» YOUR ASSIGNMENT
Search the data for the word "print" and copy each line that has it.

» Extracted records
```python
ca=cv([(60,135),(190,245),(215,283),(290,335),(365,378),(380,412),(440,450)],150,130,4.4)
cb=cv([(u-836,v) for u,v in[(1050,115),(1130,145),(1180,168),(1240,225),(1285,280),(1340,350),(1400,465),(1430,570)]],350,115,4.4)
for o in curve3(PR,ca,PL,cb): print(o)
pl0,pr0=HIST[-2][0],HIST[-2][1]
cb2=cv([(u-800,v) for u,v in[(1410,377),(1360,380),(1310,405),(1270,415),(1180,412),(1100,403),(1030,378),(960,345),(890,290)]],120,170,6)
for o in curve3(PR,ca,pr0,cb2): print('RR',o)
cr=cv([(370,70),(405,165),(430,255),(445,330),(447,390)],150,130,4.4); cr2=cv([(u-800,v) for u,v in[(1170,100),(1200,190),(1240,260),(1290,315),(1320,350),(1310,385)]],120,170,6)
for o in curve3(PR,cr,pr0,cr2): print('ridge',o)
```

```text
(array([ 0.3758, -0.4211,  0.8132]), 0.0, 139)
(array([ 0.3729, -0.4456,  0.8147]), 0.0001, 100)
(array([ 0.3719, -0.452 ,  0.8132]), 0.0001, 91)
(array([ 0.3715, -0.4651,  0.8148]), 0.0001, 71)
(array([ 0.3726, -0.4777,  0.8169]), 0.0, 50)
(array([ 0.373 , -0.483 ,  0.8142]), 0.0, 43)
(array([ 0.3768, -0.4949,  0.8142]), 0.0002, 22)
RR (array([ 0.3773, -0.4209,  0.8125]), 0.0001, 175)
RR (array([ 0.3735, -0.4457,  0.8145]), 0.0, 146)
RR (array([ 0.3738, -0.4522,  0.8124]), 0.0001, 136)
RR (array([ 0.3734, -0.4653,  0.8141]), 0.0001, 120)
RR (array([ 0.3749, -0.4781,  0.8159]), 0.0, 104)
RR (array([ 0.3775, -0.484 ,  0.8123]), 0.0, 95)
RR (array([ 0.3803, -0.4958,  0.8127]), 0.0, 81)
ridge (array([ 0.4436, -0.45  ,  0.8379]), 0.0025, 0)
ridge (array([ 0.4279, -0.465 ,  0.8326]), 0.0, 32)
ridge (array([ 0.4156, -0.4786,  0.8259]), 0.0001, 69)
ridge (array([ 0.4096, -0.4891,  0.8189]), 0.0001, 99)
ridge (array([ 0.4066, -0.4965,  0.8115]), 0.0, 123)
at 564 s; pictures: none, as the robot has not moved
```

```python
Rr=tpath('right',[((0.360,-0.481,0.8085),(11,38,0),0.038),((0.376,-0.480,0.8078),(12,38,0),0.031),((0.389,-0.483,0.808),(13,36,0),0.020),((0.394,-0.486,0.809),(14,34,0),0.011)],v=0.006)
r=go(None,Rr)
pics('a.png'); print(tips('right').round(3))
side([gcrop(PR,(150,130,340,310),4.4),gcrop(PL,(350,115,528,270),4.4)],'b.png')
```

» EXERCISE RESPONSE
for o in curve3(PR,ca,PL,cb): print(o)
for o in curve3(PR,ca,pr0,cb2): print('RR',o)
for o in curve3(PR,cr,pr0,cr2): print('ridge',o)
pics('a.png'); print(tips('right').round(3))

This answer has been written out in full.